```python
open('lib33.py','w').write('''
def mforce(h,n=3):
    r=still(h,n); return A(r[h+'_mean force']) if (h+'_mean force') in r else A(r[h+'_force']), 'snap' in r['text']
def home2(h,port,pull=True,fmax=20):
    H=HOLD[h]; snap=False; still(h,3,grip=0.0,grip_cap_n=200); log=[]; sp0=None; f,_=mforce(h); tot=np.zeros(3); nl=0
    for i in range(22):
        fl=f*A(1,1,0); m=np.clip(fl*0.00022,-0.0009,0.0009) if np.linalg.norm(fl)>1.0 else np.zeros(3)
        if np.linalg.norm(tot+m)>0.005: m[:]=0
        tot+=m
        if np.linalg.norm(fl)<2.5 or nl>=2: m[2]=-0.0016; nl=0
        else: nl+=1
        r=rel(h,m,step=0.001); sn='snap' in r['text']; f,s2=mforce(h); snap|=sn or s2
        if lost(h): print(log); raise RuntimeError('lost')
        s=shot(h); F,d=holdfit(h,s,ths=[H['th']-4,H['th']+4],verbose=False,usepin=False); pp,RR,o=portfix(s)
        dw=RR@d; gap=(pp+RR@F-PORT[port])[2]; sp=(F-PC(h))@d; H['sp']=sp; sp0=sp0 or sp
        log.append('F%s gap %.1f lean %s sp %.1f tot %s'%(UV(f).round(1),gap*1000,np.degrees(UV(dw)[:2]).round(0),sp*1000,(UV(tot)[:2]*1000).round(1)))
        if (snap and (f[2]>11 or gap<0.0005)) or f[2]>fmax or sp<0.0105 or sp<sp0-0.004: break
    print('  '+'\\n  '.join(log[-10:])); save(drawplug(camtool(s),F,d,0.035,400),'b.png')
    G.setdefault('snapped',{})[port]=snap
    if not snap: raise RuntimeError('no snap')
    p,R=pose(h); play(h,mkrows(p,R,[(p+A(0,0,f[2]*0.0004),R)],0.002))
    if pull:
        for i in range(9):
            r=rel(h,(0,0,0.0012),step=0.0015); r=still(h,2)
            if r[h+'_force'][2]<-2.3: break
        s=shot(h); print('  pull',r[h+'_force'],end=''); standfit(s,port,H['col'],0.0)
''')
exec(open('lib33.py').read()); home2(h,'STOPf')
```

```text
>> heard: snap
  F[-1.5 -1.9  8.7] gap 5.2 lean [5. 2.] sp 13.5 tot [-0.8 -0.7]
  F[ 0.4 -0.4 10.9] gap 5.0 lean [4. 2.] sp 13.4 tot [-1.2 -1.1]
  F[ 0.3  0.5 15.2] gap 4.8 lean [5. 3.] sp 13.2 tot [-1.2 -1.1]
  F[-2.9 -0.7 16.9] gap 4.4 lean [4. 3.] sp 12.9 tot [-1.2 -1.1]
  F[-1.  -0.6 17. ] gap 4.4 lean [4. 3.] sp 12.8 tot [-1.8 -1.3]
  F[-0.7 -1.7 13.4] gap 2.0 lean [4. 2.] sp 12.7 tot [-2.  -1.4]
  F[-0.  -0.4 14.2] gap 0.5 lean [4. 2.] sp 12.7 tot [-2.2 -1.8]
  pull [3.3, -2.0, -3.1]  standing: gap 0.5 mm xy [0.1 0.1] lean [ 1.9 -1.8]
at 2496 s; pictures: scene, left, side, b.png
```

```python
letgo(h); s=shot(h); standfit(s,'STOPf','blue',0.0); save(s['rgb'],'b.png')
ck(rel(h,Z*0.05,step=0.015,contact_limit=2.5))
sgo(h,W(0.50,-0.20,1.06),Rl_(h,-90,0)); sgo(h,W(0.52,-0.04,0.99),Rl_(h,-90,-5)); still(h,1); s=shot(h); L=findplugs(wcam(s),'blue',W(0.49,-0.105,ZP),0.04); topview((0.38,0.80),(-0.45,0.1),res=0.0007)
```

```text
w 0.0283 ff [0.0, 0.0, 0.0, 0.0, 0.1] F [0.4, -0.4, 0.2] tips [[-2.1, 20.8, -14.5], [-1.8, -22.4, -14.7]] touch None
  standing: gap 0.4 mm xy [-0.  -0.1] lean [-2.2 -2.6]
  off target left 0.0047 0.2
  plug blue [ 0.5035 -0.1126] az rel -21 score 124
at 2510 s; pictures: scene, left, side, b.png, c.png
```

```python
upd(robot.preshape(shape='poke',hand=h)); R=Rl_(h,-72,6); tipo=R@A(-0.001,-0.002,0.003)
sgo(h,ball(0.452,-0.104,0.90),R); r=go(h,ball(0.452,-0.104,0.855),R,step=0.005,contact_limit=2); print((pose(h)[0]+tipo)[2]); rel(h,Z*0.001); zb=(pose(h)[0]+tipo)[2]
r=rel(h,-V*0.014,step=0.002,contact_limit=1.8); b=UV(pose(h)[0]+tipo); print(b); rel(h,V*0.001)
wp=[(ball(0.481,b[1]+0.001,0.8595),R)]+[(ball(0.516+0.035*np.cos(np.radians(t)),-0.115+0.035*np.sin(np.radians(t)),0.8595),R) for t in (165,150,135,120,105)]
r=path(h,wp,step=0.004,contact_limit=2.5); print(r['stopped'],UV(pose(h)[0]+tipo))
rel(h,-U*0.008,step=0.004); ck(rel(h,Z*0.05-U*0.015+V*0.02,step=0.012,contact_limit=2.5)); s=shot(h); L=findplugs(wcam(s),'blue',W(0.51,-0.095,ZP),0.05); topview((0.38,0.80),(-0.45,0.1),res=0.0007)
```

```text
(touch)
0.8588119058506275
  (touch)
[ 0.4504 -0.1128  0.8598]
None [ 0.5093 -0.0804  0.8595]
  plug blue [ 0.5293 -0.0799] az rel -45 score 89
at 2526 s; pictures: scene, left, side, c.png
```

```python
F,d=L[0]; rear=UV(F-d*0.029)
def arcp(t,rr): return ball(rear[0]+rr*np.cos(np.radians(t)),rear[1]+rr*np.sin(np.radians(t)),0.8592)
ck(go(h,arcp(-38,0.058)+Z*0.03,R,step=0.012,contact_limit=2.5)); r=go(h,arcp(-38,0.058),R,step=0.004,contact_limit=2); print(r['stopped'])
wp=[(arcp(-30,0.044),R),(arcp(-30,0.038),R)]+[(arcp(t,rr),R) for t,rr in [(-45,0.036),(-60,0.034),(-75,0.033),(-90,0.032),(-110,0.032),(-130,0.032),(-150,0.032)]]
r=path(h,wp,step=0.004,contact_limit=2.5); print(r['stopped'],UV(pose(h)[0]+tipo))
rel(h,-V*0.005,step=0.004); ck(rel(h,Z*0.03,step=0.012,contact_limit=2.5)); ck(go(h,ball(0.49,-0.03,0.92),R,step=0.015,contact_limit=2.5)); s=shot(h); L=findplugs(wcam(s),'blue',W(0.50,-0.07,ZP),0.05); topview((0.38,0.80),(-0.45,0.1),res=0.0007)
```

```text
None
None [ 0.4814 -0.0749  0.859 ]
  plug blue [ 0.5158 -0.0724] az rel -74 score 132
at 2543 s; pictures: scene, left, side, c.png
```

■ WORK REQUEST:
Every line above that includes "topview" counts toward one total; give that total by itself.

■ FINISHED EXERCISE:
3